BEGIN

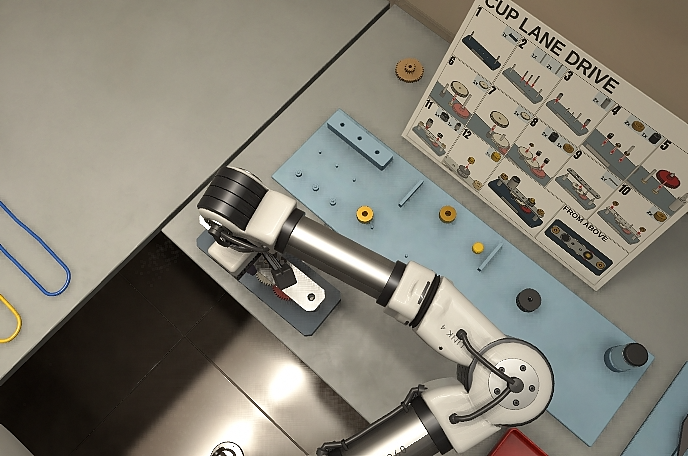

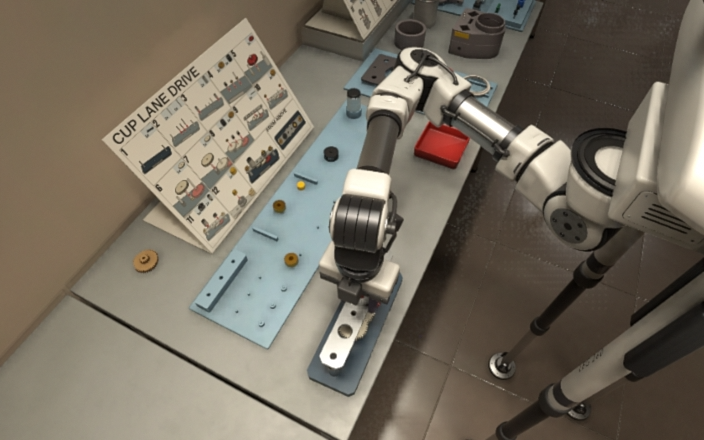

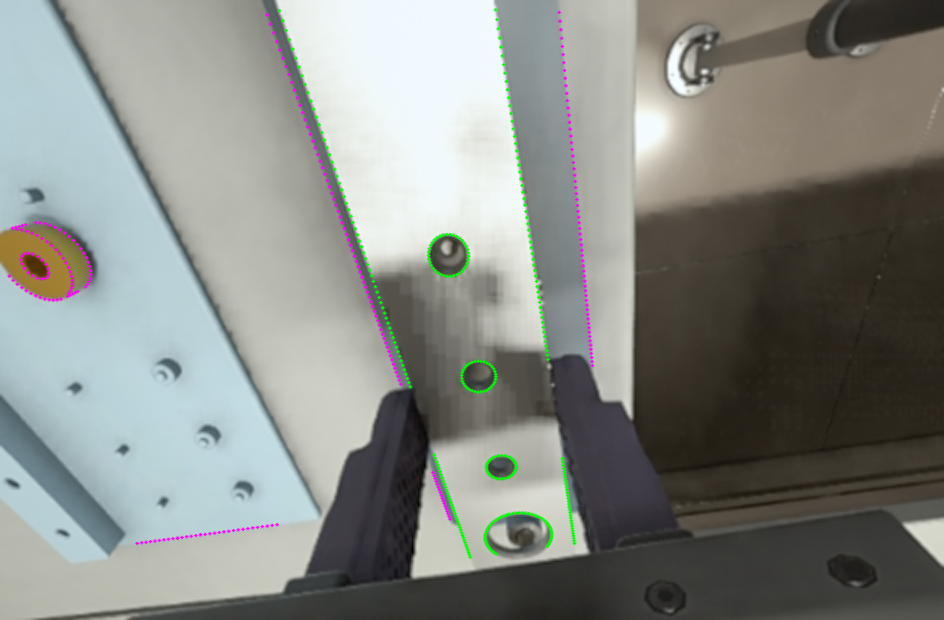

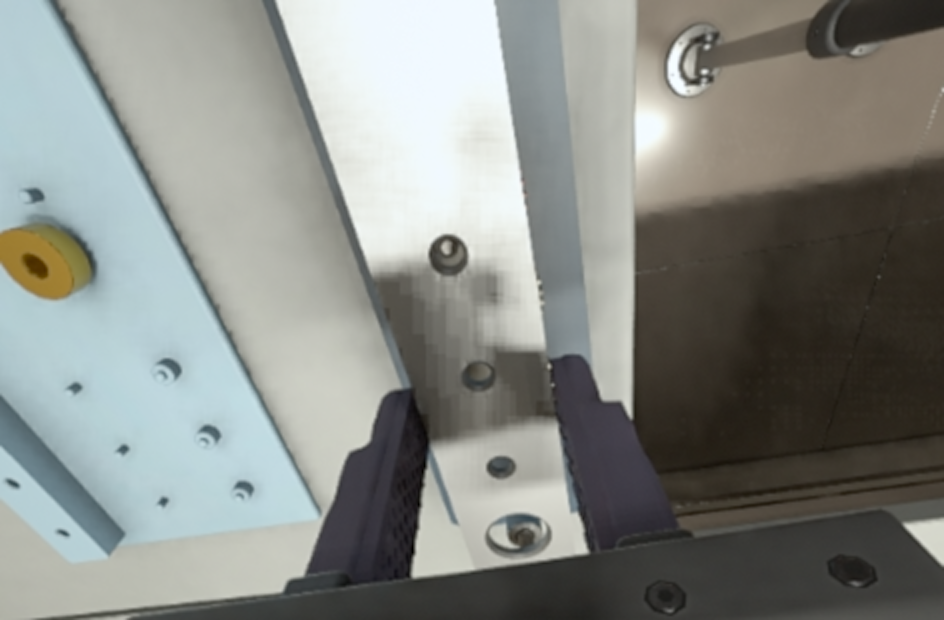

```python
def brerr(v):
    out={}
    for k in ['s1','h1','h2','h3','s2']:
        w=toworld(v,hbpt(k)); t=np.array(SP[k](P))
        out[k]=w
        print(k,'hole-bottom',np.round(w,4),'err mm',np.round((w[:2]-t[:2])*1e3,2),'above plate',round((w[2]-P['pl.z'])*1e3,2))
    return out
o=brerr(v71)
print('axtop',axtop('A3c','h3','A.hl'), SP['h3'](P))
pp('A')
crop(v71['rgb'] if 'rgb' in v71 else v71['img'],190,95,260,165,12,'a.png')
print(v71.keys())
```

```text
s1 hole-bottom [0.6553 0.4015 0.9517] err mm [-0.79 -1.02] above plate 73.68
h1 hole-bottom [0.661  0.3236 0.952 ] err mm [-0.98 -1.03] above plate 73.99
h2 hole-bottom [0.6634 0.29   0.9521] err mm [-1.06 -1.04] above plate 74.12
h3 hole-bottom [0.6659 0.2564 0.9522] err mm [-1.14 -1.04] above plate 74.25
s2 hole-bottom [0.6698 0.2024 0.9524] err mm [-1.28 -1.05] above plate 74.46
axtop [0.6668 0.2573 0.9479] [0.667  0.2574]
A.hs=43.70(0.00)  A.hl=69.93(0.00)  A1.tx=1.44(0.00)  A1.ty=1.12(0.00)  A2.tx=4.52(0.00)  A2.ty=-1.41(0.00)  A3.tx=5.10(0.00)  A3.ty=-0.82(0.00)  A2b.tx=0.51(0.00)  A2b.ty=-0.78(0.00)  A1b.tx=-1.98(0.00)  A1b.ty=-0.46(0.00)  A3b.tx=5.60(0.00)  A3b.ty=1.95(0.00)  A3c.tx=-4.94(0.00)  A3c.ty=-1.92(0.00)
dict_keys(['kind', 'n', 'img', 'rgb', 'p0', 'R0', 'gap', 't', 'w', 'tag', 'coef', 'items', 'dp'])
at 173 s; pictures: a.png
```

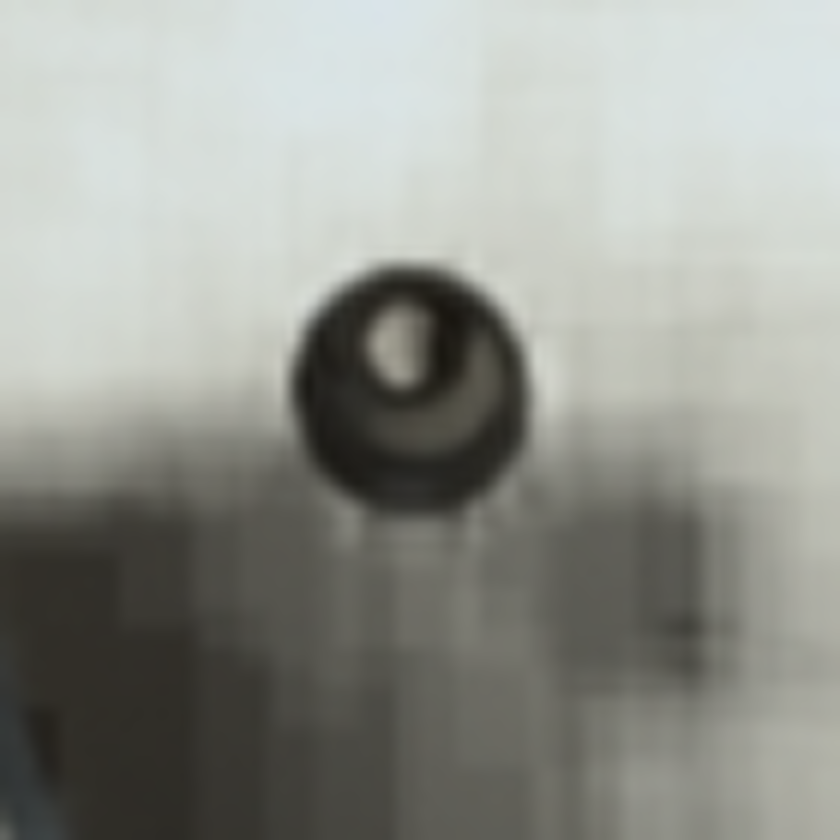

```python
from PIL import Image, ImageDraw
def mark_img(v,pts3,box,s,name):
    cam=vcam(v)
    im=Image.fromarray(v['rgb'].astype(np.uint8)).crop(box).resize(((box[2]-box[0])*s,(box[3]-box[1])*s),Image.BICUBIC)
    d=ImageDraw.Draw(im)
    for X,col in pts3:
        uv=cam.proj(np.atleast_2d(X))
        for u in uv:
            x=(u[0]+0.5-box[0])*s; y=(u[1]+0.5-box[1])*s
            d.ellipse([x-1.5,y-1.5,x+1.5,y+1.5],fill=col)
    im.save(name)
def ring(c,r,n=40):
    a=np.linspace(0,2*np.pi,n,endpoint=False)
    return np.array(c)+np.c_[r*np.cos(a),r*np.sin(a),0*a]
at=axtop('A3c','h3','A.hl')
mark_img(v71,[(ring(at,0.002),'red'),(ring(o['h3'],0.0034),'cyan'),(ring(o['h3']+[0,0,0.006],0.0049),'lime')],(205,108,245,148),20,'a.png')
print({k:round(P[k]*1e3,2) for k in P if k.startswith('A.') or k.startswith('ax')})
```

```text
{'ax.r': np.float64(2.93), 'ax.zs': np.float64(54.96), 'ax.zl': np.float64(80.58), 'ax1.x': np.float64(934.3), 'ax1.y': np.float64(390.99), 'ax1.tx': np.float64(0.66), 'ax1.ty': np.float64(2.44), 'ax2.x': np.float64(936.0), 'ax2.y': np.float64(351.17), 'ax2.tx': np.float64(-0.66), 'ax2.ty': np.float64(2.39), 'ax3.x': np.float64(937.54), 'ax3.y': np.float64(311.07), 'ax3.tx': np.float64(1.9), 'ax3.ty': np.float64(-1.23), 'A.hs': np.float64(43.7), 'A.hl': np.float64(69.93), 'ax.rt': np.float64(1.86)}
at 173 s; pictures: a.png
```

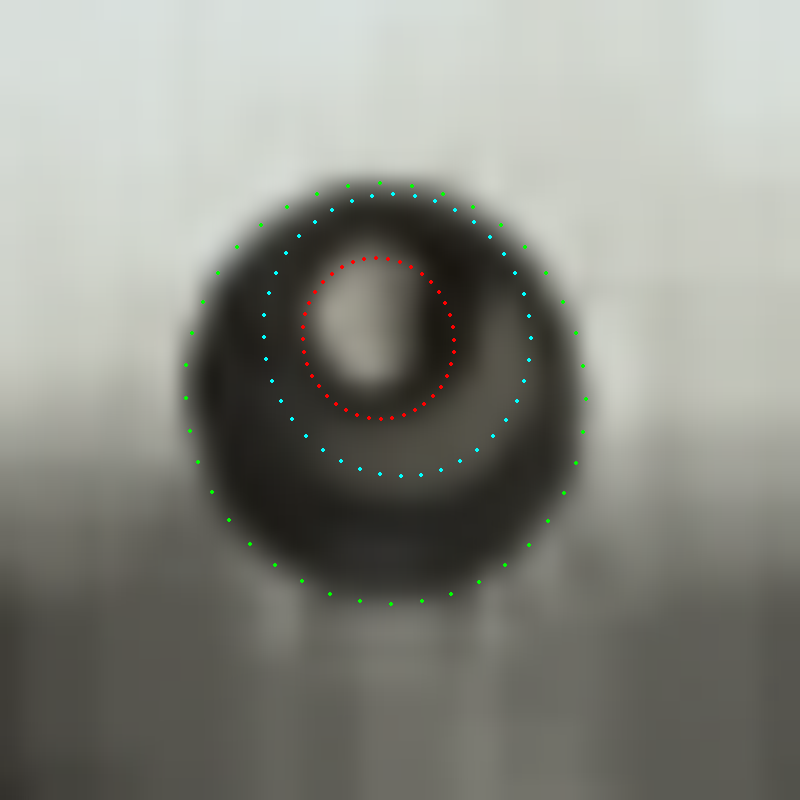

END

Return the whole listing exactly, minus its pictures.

```python
def brerr(v):
    out={}
    for k in ['s1','h1','h2','h3','s2']:
        w=toworld(v,hbpt(k)); t=np.array(SP[k](P))
        out[k]=w
        print(k,'hole-bottom',np.round(w,4),'err mm',np.round((w[:2]-t[:2])*1e3,2),'above plate',round((w[2]-P['pl.z'])*1e3,2))
    return out
o=brerr(v71)
print('axtop',axtop('A3c','h3','A.hl'), SP['h3'](P))
pp('A')
crop(v71['rgb'] if 'rgb' in v71 else v71['img'],190,95,260,165,12,'a.png')
print(v71.keys())
```

```text
s1 hole-bottom [0.6553 0.4015 0.9517] err mm [-0.79 -1.02] above plate 73.68
h1 hole-bottom [0.661  0.3236 0.952 ] err mm [-0.98 -1.03] above plate 73.99
h2 hole-bottom [0.6634 0.29   0.9521] err mm [-1.06 -1.04] above plate 74.12
h3 hole-bottom [0.6659 0.2564 0.9522] err mm [-1.14 -1.04] above plate 74.25
s2 hole-bottom [0.6698 0.2024 0.9524] err mm [-1.28 -1.05] above plate 74.46
axtop [0.6668 0.2573 0.9479] [0.667  0.2574]
A.hs=43.70(0.00)  A.hl=69.93(0.00)  A1.tx=1.44(0.00)  A1.ty=1.12(0.00)  A2.tx=4.52(0.00)  A2.ty=-1.41(0.00)  A3.tx=5.10(0.00)  A3.ty=-0.82(0.00)  A2b.tx=0.51(0.00)  A2b.ty=-0.78(0.00)  A1b.tx=-1.98(0.00)  A1b.ty=-0.46(0.00)  A3b.tx=5.60(0.00)  A3b.ty=1.95(0.00)  A3c.tx=-4.94(0.00)  A3c.ty=-1.92(0.00)
dict_keys(['kind', 'n', 'img', 'rgb', 'p0', 'R0', 'gap', 't', 'w', 'tag', 'coef', 'items', 'dp'])
at 173 s; pictures: a.png
```


```python
from PIL import Image, ImageDraw
def mark_img(v,pts3,box,s,name):
    cam=vcam(v)
    im=Image.fromarray(v['rgb'].astype(np.uint8)).crop(box).resize(((box[2]-box[0])*s,(box[3]-box[1])*s),Image.BICUBIC)
    d=ImageDraw.Draw(im)
    for X,col in pts3:
        uv=cam.proj(np.atleast_2d(X))
        for u in uv:
            x=(u[0]+0.5-box[0])*s; y=(u[1]+0.5-box[1])*s
            d.ellipse([x-1.5,y-1.5,x+1.5,y+1.5],fill=col)
    im.save(name)
def ring(c,r,n=40):
    a=np.linspace(0,2*np.pi,n,endpoint=False)
    return np.array(c)+np.c_[r*np.cos(a),r*np.sin(a),0*a]
at=axtop('A3c','h3','A.hl')
mark_img(v71,[(ring(at,0.002),'red'),(ring(o['h3'],0.0034),'cyan'),(ring(o['h3']+[0,0,0.006],0.0049),'lime')],(205,108,245,148),20,'a.png')
print({k:round(P[k]*1e3,2) for k in P if k.startswith('A.') or k.startswith('ax')})
```

```text
{'ax.r': np.float64(2.93), 'ax.zs': np.float64(54.96), 'ax.zl': np.float64(80.58), 'ax1.x': np.float64(934.3), 'ax1.y': np.float64(390.99), 'ax1.tx': np.float64(0.66), 'ax1.ty': np.float64(2.44), 'ax2.x': np.float64(936.0), 'ax2.y': np.float64(351.17), 'ax2.tx': np.float64(-0.66), 'ax2.ty': np.float64(2.39), 'ax3.x': np.float64(937.54), 'ax3.y': np.float64(311.07), 'ax3.tx': np.float64(1.9), 'ax3.ty': np.float64(-1.23), 'A.hs': np.float64(43.7), 'A.hl': np.float64(69.93), 'ax.rt': np.float64(1.86)}
at 173 s; pictures: a.png
```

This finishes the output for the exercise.